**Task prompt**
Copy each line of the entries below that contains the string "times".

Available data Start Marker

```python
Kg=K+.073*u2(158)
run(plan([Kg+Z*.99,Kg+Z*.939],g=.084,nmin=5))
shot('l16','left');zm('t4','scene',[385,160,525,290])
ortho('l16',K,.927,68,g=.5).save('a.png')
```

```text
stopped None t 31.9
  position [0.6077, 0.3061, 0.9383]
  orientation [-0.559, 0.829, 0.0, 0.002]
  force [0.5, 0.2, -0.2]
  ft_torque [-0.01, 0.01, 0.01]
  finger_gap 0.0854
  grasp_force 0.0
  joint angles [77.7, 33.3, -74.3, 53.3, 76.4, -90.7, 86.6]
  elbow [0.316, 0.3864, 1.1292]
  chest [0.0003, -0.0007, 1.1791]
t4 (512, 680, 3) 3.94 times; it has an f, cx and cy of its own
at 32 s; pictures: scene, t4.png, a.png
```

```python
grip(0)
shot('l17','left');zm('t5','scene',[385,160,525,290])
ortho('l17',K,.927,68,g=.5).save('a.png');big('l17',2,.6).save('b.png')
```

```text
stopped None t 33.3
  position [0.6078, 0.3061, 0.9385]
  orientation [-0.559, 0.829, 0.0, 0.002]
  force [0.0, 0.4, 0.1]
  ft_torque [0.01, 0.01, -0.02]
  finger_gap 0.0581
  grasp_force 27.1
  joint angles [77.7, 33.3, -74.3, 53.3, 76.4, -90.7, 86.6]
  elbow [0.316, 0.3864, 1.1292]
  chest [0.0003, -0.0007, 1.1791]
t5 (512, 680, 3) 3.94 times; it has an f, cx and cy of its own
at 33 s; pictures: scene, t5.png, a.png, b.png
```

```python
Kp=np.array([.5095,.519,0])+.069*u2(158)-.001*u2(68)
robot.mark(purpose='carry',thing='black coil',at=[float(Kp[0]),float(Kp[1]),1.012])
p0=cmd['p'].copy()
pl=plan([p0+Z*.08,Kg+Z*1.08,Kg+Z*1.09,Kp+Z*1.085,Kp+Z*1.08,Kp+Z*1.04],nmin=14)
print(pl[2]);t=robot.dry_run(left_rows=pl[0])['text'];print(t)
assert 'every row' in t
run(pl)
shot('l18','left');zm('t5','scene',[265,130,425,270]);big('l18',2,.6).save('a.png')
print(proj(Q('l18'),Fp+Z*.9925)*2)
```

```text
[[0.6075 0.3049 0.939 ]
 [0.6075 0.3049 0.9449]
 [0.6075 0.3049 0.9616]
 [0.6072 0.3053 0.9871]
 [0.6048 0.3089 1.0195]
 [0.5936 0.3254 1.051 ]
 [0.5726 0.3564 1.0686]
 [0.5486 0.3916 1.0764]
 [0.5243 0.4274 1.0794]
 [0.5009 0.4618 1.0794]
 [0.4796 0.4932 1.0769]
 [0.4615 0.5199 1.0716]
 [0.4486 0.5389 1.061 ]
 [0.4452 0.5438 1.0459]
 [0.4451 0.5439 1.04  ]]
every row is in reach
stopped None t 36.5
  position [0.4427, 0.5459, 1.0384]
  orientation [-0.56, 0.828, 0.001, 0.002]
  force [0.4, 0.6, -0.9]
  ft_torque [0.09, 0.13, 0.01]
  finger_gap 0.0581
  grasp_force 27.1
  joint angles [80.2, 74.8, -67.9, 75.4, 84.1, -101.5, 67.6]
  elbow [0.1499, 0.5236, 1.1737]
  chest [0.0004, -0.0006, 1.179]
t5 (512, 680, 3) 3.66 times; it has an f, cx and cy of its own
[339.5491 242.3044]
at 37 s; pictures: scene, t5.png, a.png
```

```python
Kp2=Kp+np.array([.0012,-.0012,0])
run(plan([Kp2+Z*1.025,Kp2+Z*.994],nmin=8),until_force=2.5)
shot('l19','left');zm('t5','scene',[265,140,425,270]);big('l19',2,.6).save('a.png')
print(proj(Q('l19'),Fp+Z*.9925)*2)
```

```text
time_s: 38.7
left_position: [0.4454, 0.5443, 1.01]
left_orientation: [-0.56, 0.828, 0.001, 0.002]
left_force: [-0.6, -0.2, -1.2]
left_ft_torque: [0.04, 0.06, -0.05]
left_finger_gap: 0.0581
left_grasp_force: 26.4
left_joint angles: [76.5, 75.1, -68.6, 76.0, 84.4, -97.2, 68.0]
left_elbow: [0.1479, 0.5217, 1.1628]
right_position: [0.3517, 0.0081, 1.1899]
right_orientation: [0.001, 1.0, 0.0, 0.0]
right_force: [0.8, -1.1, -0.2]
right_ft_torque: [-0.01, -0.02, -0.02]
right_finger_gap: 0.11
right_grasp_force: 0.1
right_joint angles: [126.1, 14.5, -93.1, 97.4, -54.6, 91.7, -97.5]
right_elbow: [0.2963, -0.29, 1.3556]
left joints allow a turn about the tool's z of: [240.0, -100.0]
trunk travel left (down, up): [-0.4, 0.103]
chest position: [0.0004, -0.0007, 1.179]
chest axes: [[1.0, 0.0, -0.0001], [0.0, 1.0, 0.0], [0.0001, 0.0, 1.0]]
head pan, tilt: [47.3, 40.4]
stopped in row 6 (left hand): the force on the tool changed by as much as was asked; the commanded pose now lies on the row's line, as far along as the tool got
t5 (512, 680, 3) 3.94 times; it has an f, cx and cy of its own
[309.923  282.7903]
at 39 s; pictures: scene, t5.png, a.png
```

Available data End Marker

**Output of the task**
t4 (512, 680, 3) 3.94 times; it has an f, cx and cy of its own
t5 (512, 680, 3) 3.94 times; it has an f, cx and cy of its own
t5 (512, 680, 3) 3.66 times; it has an f, cx and cy of its own
t5 (512, 680, 3) 3.94 times; it has an f, cx and cy of its own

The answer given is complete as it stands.